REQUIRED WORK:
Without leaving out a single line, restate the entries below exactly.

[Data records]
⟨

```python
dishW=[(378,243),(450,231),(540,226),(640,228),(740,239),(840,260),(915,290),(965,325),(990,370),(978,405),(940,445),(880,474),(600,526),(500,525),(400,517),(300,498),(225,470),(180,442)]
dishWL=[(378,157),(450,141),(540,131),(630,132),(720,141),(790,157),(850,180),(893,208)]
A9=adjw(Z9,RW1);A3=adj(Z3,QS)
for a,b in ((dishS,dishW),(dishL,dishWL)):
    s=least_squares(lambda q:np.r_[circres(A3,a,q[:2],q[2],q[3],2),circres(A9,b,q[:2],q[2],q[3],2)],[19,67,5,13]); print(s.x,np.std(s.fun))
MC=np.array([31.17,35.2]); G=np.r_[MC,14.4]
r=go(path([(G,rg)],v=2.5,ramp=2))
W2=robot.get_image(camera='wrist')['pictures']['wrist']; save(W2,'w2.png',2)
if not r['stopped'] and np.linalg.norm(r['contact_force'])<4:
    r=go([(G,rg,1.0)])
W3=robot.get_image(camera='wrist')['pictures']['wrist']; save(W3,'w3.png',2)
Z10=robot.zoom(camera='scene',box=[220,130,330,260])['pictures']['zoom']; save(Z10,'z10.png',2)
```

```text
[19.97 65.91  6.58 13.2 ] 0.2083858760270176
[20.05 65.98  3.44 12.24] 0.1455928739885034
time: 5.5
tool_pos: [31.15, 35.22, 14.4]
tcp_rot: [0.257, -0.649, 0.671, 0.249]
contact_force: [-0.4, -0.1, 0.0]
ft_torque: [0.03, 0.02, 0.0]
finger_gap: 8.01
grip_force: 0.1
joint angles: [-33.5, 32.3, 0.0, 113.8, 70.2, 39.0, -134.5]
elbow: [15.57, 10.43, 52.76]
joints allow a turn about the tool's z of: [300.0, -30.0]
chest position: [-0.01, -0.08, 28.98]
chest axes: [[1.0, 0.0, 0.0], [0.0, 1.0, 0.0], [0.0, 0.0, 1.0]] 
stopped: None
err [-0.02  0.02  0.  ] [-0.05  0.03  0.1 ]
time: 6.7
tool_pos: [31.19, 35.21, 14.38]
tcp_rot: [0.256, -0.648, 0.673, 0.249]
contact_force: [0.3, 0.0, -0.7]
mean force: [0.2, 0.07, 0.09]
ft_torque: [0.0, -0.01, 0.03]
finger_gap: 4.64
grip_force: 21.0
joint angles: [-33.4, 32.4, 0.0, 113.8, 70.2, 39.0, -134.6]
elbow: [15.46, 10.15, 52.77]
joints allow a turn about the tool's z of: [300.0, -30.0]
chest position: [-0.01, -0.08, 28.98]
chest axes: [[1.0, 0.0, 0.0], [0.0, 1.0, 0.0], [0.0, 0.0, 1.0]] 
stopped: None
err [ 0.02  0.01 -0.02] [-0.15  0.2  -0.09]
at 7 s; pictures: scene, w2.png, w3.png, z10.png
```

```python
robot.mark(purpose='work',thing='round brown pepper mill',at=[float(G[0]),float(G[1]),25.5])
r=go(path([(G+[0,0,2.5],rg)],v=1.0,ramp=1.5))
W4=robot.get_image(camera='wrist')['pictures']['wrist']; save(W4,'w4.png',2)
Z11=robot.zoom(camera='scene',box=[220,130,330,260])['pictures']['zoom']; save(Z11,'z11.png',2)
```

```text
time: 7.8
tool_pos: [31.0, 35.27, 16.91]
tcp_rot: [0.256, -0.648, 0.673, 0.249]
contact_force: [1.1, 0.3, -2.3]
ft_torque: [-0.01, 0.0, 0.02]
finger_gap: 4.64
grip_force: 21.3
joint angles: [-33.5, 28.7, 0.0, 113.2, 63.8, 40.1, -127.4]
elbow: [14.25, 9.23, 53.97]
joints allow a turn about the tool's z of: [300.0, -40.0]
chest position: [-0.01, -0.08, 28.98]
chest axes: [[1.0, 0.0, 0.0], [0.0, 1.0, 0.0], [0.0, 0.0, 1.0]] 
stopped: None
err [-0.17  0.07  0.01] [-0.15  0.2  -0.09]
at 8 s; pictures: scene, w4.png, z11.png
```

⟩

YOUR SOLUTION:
```python
dishW=[(378,243),(450,231),(540,226),(640,228),(740,239),(840,260),(915,290),(965,325),(990,370),(978,405),(940,445),(880,474),(600,526),(500,525),(400,517),(300,498),(225,470),(180,442)]
dishWL=[(378,157),(450,141),(540,131),(630,132),(720,141),(790,157),(850,180),(893,208)]
A9=adjw(Z9,RW1);A3=adj(Z3,QS)
for a,b in ((dishS,dishW),(dishL,dishWL)):
    s=least_squares(lambda q:np.r_[circres(A3,a,q[:2],q[2],q[3],2),circres(A9,b,q[:2],q[2],q[3],2)],[19,67,5,13]); print(s.x,np.std(s.fun))
MC=np.array([31.17,35.2]); G=np.r_[MC,14.4]
r=go(path([(G,rg)],v=2.5,ramp=2))
W2=robot.get_image(camera='wrist')['pictures']['wrist']; save(W2,'w2.png',2)
if not r['stopped'] and np.linalg.norm(r['contact_force'])<4:
    r=go([(G,rg,1.0)])
W3=robot.get_image(camera='wrist')['pictures']['wrist']; save(W3,'w3.png',2)
Z10=robot.zoom(camera='scene',box=[220,130,330,260])['pictures']['zoom']; save(Z10,'z10.png',2)
```

```text
[19.97 65.91  6.58 13.2 ] 0.2083858760270176
[20.05 65.98  3.44 12.24] 0.1455928739885034
time: 5.5
tool_pos: [31.15, 35.22, 14.4]
tcp_rot: [0.257, -0.649, 0.671, 0.249]
contact_force: [-0.4, -0.1, 0.0]
ft_torque: [0.03, 0.02, 0.0]
finger_gap: 8.01
grip_force: 0.1
joint angles: [-33.5, 32.3, 0.0, 113.8, 70.2, 39.0, -134.5]
elbow: [15.57, 10.43, 52.76]
joints allow a turn about the tool's z of: [300.0, -30.0]
chest position: [-0.01, -0.08, 28.98]
chest axes: [[1.0, 0.0, 0.0], [0.0, 1.0, 0.0], [0.0, 0.0, 1.0]] 
stopped: None
err [-0.02  0.02  0.  ] [-0.05  0.03  0.1 ]
time: 6.7
tool_pos: [31.19, 35.21, 14.38]
tcp_rot: [0.256, -0.648, 0.673, 0.249]
contact_force: [0.3, 0.0, -0.7]
mean force: [0.2, 0.07, 0.09]
ft_torque: [0.0, -0.01, 0.03]
finger_gap: 4.64
grip_force: 21.0
joint angles: [-33.4, 32.4, 0.0, 113.8, 70.2, 39.0, -134.6]
elbow: [15.46, 10.15, 52.77]
joints allow a turn about the tool's z of: [300.0, -30.0]
chest position: [-0.01, -0.08, 28.98]
chest axes: [[1.0, 0.0, 0.0], [0.0, 1.0, 0.0], [0.0, 0.0, 1.0]] 
stopped: None
err [ 0.02  0.01 -0.02] [-0.15  0.2  -0.09]
at 7 s; pictures: scene, w2.png, w3.png, z10.png
```

```python
robot.mark(purpose='work',thing='round brown pepper mill',at=[float(G[0]),float(G[1]),25.5])
r=go(path([(G+[0,0,2.5],rg)],v=1.0,ramp=1.5))
W4=robot.get_image(camera='wrist')['pictures']['wrist']; save(W4,'w4.png',2)
Z11=robot.zoom(camera='scene',box=[220,130,330,260])['pictures']['zoom']; save(Z11,'z11.png',2)
```

```text
time: 7.8
tool_pos: [31.0, 35.27, 16.91]
tcp_rot: [0.256, -0.648, 0.673, 0.249]
contact_force: [1.1, 0.3, -2.3]
ft_torque: [-0.01, 0.0, 0.02]
finger_gap: 4.64
grip_force: 21.3
joint angles: [-33.5, 28.7, 0.0, 113.2, 63.8, 40.1, -127.4]
elbow: [14.25, 9.23, 53.97]
joints allow a turn about the tool's z of: [300.0, -40.0]
chest position: [-0.01, -0.08, 28.98]
chest axes: [[1.0, 0.0, 0.0], [0.0, 1.0, 0.0], [0.0, 0.0, 1.0]] 
stopped: None
err [-0.17  0.07  0.01] [-0.15  0.2  -0.09]
at 8 s; pictures: scene, w4.png, z11.png
```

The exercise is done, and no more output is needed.